8. DISTRIBUTION OF DEFERRED BENEFITS.

    1. According to a Participant's Distribution Election Form, but subject to Plan subsection 4(g), a Deferred Cash Benefit must be distributed in cash. According to a Participant's Distribution Election Form, but subject to Plan subsection 4(g), a Deferred Stock Benefit must be distributed in shares of Dominion common stock equal in value to the value of the Participant's Deferred Stock Account on the last day of the month preceding the month of distribution. However, cash must be paid in lieu of fractional shares of Dominion common stock otherwise distributable. According to the procedures of Plan subsection 4(g), the Committee may modify any Participant's Distribution Election Form to prevent any distribution of Dominion common stock to pay a Deferred Stock Benefit if the total number of shares of such stock distributed under this Plan after such distribution would exceed 100,000 shares times the number of Participants in the Plan on the relevant date.

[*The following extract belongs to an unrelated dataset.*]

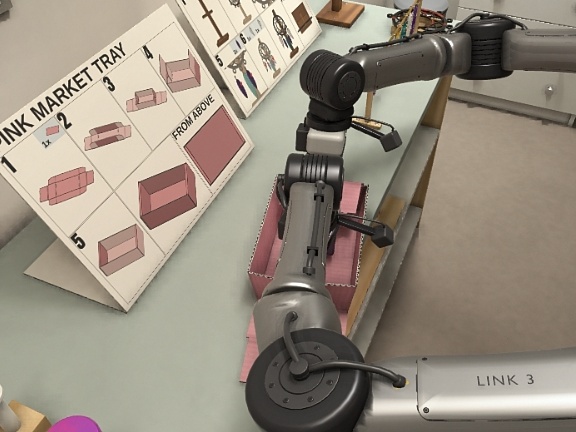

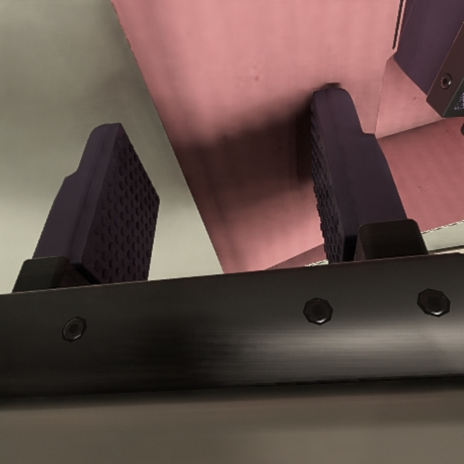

    2. Except for distributions triggered by a Participant's disability, Deferred Benefits will be paid in a lump sum unless the Participant's Distribution Election Form specifies installment payments in any number of annual installments not exceeding ten (10) annual installments. For a Deferred Cash Benefit payable in installments, interest credits under Plan subsection 6(b) continue to accrue on the unpaid balance of a Deferred Cash Account. For a Deferred Stock Benefit payable in installments, additional credits under Plan subsection 7(b) do not accrue on the unpaid balance of a Deferred Stock Account after the year preceding the year in which payments begin. Instead, any additional credits that would have been credited to a Deferred Stock Account are payable to the applicable Participant in cash on the date that they would otherwise have been credited.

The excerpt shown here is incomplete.